FDA 483 - Ascension Clinical Research Institute IRB - November 09, 2017

An FDA inspection of Wheaton Franciscan Healthcare IRB #1, an Institutional Review Board, was conducted from November 2 to November 9, 2017. The inspection identified two significant observations related to the management and documentation of IRB membership and meeting minutes, indicating a need for improved compliance with regulatory standards.

The primary issue noted was the failure to maintain an accurate and updated roster of IRB members. Specifically, the prepared list of members, which should detail names, degrees, representative capacity, and experience, did not consistently reflect the actual individuals attending and voting at various IRB meetings throughout 2016 and 2017. This discrepancy was observed in multiple meeting minutes, suggesting a systemic lack of timely updates to membership records.

Secondly, the inspection found that minutes of IRB meetings were not sufficiently detailed, particularly concerning attendance and voting records. There were documented inaccuracies in the minutes for several meetings in 2016 and 2017 regarding which members were present, appointed, or participated in voting. This indicates a deficiency in maintaining clear and precise records of IRB proceedings.
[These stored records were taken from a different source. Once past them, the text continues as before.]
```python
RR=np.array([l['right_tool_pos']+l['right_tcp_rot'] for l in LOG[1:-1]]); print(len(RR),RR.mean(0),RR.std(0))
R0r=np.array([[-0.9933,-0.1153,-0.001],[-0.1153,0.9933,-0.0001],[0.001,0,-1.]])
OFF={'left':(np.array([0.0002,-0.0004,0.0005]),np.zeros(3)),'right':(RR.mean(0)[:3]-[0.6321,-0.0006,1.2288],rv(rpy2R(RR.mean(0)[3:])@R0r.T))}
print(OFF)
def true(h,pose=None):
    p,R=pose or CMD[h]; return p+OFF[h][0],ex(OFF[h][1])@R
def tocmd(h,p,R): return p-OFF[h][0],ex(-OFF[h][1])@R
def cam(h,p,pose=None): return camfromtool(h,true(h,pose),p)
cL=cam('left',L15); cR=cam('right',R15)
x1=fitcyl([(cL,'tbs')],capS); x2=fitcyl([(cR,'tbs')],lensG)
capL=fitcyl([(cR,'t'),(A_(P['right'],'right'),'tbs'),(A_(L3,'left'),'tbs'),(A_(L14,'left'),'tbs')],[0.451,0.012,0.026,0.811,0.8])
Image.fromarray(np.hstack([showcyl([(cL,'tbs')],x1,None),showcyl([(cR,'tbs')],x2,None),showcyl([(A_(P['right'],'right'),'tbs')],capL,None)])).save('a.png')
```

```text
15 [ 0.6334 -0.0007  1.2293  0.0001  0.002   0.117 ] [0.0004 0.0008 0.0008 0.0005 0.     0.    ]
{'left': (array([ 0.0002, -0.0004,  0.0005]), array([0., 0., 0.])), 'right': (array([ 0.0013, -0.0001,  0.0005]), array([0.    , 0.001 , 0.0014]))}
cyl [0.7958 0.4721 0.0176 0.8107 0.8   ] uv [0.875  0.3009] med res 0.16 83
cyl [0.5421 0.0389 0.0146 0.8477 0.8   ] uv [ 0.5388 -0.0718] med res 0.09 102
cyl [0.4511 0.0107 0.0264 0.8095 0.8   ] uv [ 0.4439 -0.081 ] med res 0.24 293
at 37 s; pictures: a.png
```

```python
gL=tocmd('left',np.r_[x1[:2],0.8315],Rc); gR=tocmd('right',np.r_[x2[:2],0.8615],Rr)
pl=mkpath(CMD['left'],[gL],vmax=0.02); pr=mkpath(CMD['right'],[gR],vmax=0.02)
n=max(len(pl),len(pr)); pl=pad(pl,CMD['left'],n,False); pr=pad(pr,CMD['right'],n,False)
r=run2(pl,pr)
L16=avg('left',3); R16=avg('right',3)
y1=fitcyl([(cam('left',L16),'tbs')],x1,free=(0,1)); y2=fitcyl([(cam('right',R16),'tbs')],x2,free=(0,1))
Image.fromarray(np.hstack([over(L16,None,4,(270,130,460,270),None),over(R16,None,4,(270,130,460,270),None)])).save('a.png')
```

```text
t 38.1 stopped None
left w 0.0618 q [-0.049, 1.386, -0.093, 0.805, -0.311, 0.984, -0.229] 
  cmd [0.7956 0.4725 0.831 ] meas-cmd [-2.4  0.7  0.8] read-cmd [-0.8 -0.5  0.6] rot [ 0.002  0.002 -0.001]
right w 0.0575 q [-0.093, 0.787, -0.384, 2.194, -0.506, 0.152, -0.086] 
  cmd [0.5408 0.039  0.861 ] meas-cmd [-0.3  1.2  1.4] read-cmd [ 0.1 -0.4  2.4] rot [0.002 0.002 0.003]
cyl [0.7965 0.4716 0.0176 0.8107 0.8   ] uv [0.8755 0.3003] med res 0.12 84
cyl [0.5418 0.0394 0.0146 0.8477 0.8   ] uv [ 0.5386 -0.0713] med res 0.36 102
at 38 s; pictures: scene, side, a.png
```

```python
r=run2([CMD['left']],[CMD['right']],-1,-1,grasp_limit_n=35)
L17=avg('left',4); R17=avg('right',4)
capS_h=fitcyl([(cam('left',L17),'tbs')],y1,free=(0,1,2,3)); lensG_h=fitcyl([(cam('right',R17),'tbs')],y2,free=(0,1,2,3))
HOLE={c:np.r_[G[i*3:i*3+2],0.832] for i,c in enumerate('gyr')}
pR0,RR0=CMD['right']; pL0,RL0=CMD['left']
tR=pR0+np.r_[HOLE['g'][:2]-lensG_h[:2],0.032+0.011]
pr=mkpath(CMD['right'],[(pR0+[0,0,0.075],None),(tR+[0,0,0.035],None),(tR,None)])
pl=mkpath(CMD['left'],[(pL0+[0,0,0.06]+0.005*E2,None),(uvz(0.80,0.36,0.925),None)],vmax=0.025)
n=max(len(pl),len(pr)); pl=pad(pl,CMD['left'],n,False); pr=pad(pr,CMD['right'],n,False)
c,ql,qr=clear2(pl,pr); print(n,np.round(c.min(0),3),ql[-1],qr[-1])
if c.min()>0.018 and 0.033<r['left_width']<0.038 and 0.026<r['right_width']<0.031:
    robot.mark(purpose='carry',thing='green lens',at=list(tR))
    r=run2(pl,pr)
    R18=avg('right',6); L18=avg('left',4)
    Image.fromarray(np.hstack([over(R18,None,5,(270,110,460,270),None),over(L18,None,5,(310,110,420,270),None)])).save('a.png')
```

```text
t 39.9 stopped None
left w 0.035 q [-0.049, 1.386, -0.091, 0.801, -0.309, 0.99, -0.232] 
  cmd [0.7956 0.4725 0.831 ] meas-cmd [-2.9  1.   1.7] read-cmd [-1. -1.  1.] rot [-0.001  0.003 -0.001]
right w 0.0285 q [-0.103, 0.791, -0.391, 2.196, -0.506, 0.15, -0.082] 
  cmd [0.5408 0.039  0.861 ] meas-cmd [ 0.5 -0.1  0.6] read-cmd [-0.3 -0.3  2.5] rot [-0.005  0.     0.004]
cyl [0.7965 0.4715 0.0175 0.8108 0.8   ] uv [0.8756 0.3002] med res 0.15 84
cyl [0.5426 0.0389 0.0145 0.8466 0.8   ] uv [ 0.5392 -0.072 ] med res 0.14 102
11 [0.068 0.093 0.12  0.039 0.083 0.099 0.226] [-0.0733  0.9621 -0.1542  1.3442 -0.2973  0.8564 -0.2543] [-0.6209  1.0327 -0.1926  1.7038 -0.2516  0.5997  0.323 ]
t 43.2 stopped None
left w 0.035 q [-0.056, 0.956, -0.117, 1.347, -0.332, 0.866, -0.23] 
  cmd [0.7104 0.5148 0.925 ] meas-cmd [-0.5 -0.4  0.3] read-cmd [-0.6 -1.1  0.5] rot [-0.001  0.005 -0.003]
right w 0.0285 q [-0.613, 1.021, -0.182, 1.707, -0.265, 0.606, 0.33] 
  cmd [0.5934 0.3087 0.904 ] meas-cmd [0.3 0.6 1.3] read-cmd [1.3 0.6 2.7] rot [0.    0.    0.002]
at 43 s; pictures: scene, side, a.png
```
These observations, issued under a Form FDA 483, highlight concerns regarding the integrity of the IRB's operational documentation, which is crucial for ensuring the proper oversight of human subject research. While the FDA 483 document does not explicitly list "required actions," Wheaton Franciscan Healthcare is expected to address these observations by implementing appropriate corrective actions to bring its practices into full compliance with relevant FDA regulations. The firm has the opportunity to discuss its objections or planned corrective actions with the FDA.